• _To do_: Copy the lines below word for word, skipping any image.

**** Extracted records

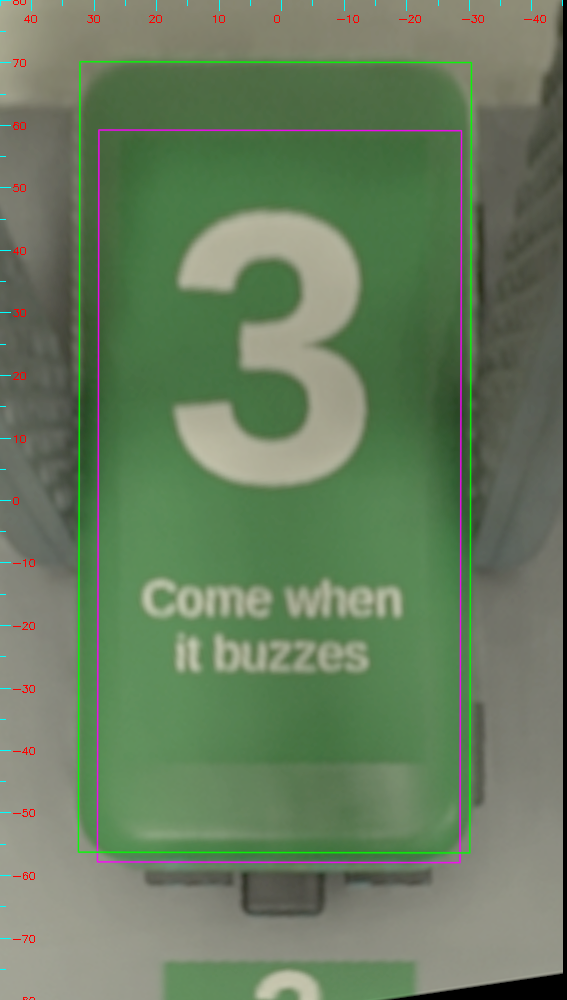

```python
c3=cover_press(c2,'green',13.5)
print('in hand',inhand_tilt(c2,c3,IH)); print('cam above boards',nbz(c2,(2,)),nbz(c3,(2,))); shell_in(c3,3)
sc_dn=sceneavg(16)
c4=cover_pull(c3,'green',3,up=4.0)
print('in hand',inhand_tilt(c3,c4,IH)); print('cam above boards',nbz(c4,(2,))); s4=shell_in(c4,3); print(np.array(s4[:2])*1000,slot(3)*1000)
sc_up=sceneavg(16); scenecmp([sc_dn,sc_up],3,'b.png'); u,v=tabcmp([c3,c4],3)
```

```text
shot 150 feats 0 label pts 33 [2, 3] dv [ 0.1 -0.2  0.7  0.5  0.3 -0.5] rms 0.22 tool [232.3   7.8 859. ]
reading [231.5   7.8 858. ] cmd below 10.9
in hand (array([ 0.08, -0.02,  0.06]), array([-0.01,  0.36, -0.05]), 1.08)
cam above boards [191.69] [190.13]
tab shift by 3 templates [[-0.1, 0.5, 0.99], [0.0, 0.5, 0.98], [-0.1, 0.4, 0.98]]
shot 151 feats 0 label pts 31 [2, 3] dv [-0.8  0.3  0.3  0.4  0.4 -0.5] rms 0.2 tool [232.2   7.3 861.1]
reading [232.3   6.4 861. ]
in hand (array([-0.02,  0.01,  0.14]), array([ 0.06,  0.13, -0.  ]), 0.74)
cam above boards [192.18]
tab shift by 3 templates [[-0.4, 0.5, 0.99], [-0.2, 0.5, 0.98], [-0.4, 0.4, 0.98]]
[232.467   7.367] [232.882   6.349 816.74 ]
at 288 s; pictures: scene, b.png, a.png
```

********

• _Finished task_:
```python
c3=cover_press(c2,'green',13.5)
print('in hand',inhand_tilt(c2,c3,IH)); print('cam above boards',nbz(c2,(2,)),nbz(c3,(2,))); shell_in(c3,3)
sc_dn=sceneavg(16)
c4=cover_pull(c3,'green',3,up=4.0)
print('in hand',inhand_tilt(c3,c4,IH)); print('cam above boards',nbz(c4,(2,))); s4=shell_in(c4,3); print(np.array(s4[:2])*1000,slot(3)*1000)
sc_up=sceneavg(16); scenecmp([sc_dn,sc_up],3,'b.png'); u,v=tabcmp([c3,c4],3)
```

```text
shot 150 feats 0 label pts 33 [2, 3] dv [ 0.1 -0.2  0.7  0.5  0.3 -0.5] rms 0.22 tool [232.3   7.8 859. ]
reading [231.5   7.8 858. ] cmd below 10.9
in hand (array([ 0.08, -0.02,  0.06]), array([-0.01,  0.36, -0.05]), 1.08)
cam above boards [191.69] [190.13]
tab shift by 3 templates [[-0.1, 0.5, 0.99], [0.0, 0.5, 0.98], [-0.1, 0.4, 0.98]]
shot 151 feats 0 label pts 31 [2, 3] dv [-0.8  0.3  0.3  0.4  0.4 -0.5] rms 0.2 tool [232.2   7.3 861.1]
reading [232.3   6.4 861. ]
in hand (array([-0.02,  0.01,  0.14]), array([ 0.06,  0.13, -0.  ]), 0.74)
cam above boards [192.18]
tab shift by 3 templates [[-0.4, 0.5, 0.99], [-0.2, 0.5, 0.98], [-0.4, 0.4, 0.98]]
[232.467   7.367] [232.882   6.349 816.74 ]
at 288 s; pictures: scene, b.png, a.png
```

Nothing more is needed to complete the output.